Mygate supports flexible reconciliation that works even when bank statement formats vary. This saves
considerable time for RWAs that handle multiple accounts or reconcile frequently.
Adda vs Mygate: What Should Housing Societies Choose?
Most committees decide between these platforms by examining how much of their society’s real workload each one can handle without relying on external tools. The simplest approach is to look at the scale and structure of your community.
RWAs with a straightforward setup, where billing barely changes, and vendor activity stays low, can run smoothly on Adda. Its structure matches societies that do not need many layers of configuration or deep financial mapping.
RWAs that deal with more movement usually need a broader system. Multiple towers, varied slabs, mixed GST categories, active amenities, regular audits, vendor cycles and approval trails demand a platform built to carry that weight. Mygate’s all-in-one ERP, with more than 250 features, was designed for exactly this kind of complexity. Committees that have used both often point to its stability at scale and its ability to hold accounting, billing, helpdesk, amenities, procurement and records inside a single framework. For large societies, this reduces parallel sheets, corrections and manual tracking.

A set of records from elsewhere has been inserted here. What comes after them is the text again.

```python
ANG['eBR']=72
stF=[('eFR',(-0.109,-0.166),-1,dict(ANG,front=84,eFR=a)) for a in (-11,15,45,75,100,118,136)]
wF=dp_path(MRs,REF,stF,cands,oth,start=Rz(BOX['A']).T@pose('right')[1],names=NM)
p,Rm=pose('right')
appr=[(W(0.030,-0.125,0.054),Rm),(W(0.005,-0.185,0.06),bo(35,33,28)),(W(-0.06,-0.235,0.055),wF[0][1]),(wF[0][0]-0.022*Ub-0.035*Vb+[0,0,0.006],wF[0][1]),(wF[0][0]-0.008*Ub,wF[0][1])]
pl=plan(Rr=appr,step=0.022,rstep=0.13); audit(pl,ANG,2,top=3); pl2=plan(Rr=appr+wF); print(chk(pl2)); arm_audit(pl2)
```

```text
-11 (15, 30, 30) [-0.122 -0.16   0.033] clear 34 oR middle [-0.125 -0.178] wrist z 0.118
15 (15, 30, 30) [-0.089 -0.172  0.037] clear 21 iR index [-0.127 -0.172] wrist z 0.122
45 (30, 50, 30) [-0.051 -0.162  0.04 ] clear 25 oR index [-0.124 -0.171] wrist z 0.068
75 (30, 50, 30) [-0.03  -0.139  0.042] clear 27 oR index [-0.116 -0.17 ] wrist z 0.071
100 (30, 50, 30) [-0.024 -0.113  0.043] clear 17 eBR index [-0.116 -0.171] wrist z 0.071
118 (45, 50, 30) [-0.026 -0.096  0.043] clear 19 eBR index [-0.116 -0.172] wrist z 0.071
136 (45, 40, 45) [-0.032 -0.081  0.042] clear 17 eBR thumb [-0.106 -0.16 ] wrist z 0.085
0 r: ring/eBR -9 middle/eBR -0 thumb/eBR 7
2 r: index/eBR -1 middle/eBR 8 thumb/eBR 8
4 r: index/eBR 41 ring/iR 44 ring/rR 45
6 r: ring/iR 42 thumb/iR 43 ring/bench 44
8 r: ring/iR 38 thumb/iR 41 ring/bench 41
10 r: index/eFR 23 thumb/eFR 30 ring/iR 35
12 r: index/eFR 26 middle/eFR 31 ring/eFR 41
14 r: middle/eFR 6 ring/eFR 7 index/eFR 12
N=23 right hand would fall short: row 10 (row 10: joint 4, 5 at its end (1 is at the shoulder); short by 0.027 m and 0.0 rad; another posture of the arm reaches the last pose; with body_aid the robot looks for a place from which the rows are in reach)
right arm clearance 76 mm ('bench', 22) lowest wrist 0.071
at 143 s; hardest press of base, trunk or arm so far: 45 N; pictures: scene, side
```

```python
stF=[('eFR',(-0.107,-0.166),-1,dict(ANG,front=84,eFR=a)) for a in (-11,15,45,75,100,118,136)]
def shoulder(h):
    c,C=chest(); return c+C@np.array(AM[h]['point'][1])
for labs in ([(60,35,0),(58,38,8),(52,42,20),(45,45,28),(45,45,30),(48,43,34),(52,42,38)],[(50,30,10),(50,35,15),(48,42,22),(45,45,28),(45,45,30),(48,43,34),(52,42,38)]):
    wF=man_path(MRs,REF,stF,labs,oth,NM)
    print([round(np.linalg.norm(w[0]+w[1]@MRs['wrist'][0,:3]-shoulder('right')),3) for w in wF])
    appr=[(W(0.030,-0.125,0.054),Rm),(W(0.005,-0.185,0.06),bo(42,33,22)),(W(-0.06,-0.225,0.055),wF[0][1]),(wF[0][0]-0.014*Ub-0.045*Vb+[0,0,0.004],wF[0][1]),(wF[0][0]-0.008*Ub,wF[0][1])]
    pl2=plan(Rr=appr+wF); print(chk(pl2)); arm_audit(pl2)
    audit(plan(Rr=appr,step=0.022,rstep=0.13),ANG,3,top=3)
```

Mygate is also the largest, comprehensive and most trusted platform in the category, which matters when RWAs look for long-term continuity, product updates and dependable support. A system adopted widely across big communities has already been tested in the kind of day-to-day workload most committees handle.
In practice, smaller societies can function well on either tool. Larger or more detailed RWAs usually settle on Mygate because the broader ERP structure aligns more naturally with how they operate across the year.